I don’t know that this would fit with the idea of no free will. Surely you’re not really making any decisions.
This sounds like “epiphenomenalism”—the idea that the conscious mind has no causal power, it’s just somehow along for the ride of existence, while atoms or whatever do all the work. This is a philosophy that alienates you from your own power to choose.
But there is also “compatibilism”. This is originally the idea that free will is compatible with determinism, because free will is here defined to mean, not that personal decisions have no causes at all, but that all the causes are internal to the person who decides.
A criticism of compatibilism is that this definition isn’t what’s meant by free will. Maybe so. But for the present discussion, it gives us a concept of personal choice which isn’t disconnected from the rest of cause and effect.

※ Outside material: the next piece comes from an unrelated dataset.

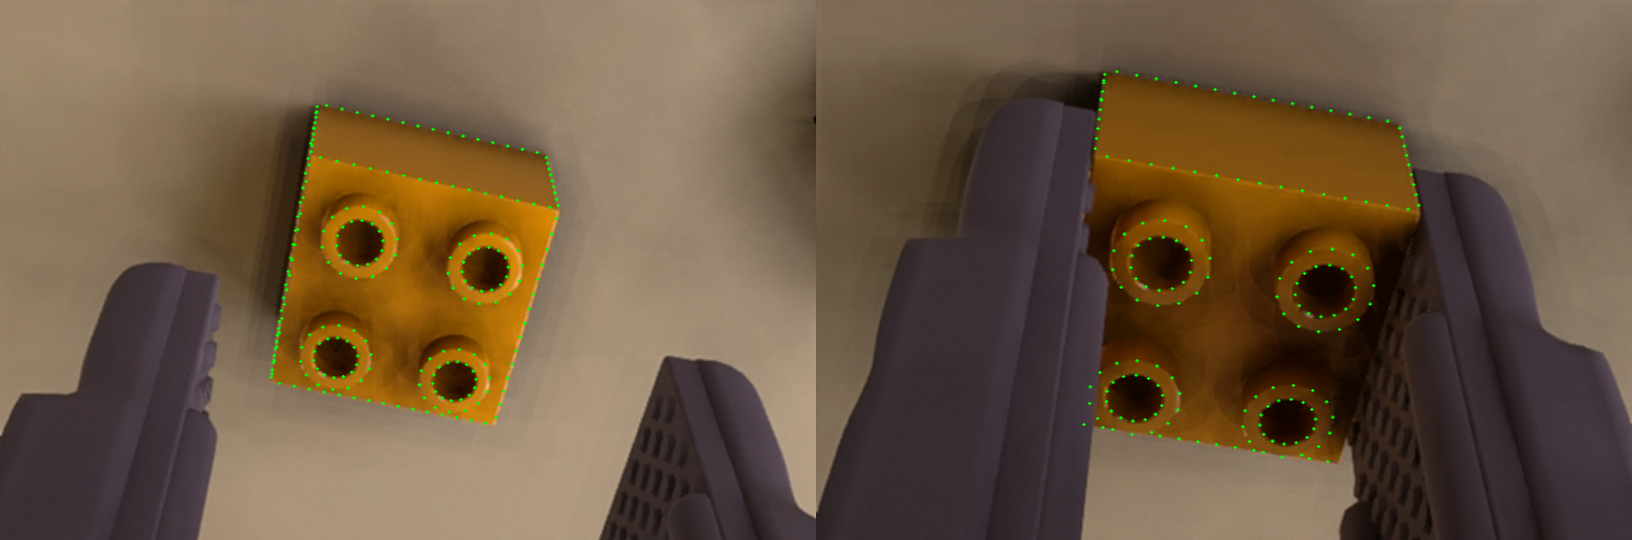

We can consider simpler mechanical analogs. Consider any device that “makes choices”, whether it’s a climate control system in a building, or a computer running multiple processes. Does epiphenomenalism make sense here? Is the device irrelevant to the “choice” that happens? I’d say no: the device is the entity that performs the action. The action has a cause, but it is the state of the device itself, along with the relevant physical laws, which is the cause.
We can think similarly of human actions where conscious choice is involved.
But your values wouldn’t have been decided by you.
Perhaps you didn’t choose your original values. But a person’s values can change, and if this was a matter of self-aware choice between two value systems, I’m willing to say that the person decided on their new values.
I assume Manifold here means “reality”, and not just the betting site?